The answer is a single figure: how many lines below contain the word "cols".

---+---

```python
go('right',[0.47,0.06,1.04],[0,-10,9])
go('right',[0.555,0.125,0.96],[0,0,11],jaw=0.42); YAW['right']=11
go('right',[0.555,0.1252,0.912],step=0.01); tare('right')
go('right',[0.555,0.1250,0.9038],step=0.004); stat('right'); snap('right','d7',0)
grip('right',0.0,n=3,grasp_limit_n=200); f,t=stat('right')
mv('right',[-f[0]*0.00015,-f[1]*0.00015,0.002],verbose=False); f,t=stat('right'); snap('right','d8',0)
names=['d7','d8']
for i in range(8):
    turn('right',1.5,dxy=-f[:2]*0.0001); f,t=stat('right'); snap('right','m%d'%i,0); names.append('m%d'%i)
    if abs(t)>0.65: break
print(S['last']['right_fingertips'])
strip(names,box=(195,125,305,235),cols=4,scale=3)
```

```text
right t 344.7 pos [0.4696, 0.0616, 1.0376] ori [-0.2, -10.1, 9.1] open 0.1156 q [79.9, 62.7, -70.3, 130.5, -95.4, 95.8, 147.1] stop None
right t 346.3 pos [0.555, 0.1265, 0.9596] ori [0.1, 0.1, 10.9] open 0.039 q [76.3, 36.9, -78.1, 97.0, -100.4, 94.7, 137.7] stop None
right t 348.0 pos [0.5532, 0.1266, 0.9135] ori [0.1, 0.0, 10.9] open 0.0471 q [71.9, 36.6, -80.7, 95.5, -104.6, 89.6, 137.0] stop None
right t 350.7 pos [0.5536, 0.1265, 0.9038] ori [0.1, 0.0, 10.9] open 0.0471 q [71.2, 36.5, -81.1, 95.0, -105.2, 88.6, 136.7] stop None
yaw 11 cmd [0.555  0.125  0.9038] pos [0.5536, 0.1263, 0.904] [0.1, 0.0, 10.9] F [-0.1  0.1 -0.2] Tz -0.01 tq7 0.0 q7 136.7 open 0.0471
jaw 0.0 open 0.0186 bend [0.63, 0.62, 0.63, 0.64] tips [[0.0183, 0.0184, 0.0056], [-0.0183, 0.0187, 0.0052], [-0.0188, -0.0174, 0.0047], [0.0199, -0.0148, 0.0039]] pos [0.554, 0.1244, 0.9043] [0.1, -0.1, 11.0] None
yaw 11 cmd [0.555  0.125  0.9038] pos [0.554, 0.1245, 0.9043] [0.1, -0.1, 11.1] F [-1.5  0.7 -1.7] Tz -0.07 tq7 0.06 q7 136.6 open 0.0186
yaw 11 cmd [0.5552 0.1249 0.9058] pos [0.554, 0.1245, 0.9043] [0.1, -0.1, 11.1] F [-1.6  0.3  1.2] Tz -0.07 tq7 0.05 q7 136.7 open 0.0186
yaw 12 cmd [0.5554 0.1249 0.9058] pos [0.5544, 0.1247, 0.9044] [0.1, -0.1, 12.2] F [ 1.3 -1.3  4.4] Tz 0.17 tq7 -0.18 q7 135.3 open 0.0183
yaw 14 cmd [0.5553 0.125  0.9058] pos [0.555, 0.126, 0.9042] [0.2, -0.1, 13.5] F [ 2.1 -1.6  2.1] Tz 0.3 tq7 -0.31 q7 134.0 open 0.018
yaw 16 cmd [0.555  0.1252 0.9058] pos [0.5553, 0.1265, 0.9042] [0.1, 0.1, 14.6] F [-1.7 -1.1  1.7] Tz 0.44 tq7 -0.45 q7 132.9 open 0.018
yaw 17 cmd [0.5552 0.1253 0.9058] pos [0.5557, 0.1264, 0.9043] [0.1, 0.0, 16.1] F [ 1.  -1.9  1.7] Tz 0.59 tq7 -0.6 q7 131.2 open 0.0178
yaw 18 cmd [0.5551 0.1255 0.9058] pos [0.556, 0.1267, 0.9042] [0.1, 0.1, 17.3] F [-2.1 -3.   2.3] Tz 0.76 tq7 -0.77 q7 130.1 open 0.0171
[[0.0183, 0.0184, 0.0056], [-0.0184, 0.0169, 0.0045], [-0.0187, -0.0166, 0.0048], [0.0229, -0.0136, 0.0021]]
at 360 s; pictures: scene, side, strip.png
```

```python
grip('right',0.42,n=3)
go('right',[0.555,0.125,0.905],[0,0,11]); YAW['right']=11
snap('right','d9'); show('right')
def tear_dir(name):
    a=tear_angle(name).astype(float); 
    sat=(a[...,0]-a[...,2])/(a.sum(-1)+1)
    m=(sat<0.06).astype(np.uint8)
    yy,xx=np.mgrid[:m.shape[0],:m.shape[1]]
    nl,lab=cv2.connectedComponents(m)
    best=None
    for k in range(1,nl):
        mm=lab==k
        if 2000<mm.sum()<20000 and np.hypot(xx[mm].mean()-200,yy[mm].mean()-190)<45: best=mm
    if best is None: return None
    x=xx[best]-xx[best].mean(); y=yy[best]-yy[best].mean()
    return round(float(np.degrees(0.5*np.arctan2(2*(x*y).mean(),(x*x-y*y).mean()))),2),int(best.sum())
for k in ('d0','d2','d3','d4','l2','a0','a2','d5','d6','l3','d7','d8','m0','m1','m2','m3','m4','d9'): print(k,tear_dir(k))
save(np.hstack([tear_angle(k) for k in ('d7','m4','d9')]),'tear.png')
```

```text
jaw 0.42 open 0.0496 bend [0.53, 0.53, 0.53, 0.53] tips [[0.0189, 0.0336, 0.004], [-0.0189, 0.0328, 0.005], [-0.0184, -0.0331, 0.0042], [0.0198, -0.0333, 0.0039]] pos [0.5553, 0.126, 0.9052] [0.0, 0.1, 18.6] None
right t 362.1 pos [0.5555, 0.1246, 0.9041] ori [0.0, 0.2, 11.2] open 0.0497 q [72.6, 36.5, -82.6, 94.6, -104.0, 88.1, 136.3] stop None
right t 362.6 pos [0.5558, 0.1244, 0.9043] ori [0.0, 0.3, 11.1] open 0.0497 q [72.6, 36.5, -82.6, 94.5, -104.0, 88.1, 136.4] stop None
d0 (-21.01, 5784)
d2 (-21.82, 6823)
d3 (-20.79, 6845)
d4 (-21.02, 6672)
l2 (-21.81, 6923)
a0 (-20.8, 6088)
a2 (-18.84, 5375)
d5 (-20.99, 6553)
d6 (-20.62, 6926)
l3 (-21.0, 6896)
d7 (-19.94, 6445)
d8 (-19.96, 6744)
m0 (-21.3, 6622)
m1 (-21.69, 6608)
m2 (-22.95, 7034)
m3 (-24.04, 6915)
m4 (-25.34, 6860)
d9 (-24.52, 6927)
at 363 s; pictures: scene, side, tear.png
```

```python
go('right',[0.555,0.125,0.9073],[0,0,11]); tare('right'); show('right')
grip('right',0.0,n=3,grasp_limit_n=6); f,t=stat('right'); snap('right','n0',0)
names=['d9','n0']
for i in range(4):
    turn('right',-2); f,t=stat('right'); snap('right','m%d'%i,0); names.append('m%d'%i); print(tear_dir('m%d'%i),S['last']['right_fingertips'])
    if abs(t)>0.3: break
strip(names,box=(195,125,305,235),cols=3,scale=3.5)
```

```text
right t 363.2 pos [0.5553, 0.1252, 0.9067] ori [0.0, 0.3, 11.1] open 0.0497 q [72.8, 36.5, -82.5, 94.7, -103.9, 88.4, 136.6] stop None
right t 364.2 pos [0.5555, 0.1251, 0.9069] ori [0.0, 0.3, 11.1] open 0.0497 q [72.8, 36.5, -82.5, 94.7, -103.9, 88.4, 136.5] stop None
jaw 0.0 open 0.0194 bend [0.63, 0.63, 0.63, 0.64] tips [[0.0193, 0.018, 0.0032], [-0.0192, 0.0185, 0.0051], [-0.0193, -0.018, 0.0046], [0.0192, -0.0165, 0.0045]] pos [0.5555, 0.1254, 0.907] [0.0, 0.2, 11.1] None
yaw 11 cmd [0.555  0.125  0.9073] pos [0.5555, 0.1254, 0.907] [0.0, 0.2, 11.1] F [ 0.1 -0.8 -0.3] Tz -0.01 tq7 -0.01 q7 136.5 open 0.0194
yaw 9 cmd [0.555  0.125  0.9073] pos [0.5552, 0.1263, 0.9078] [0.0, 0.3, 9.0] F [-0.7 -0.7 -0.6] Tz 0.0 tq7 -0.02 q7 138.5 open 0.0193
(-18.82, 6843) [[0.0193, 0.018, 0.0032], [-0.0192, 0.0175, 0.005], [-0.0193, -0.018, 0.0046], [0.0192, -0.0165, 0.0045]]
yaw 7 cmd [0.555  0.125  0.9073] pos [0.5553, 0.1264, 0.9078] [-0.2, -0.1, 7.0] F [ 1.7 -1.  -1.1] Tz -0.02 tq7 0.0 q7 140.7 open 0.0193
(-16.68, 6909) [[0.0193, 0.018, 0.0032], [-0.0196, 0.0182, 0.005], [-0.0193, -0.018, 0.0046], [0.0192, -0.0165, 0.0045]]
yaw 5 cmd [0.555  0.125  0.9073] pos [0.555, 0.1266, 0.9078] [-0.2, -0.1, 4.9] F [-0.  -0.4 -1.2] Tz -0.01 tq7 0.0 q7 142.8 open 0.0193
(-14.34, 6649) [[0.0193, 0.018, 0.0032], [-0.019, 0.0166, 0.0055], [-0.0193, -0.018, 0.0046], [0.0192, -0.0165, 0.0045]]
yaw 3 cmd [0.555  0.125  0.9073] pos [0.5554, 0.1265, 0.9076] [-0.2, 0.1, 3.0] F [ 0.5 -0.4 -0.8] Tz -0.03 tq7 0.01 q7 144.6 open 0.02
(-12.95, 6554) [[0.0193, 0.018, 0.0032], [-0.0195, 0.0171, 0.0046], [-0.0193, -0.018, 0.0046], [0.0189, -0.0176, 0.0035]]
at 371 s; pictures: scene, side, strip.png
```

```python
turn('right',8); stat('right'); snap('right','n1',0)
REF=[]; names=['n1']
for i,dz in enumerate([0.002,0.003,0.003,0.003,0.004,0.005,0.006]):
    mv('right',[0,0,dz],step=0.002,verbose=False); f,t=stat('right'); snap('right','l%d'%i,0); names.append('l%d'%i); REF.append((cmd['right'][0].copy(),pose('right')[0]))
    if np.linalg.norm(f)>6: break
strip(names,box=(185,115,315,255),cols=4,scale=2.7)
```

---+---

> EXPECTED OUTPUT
3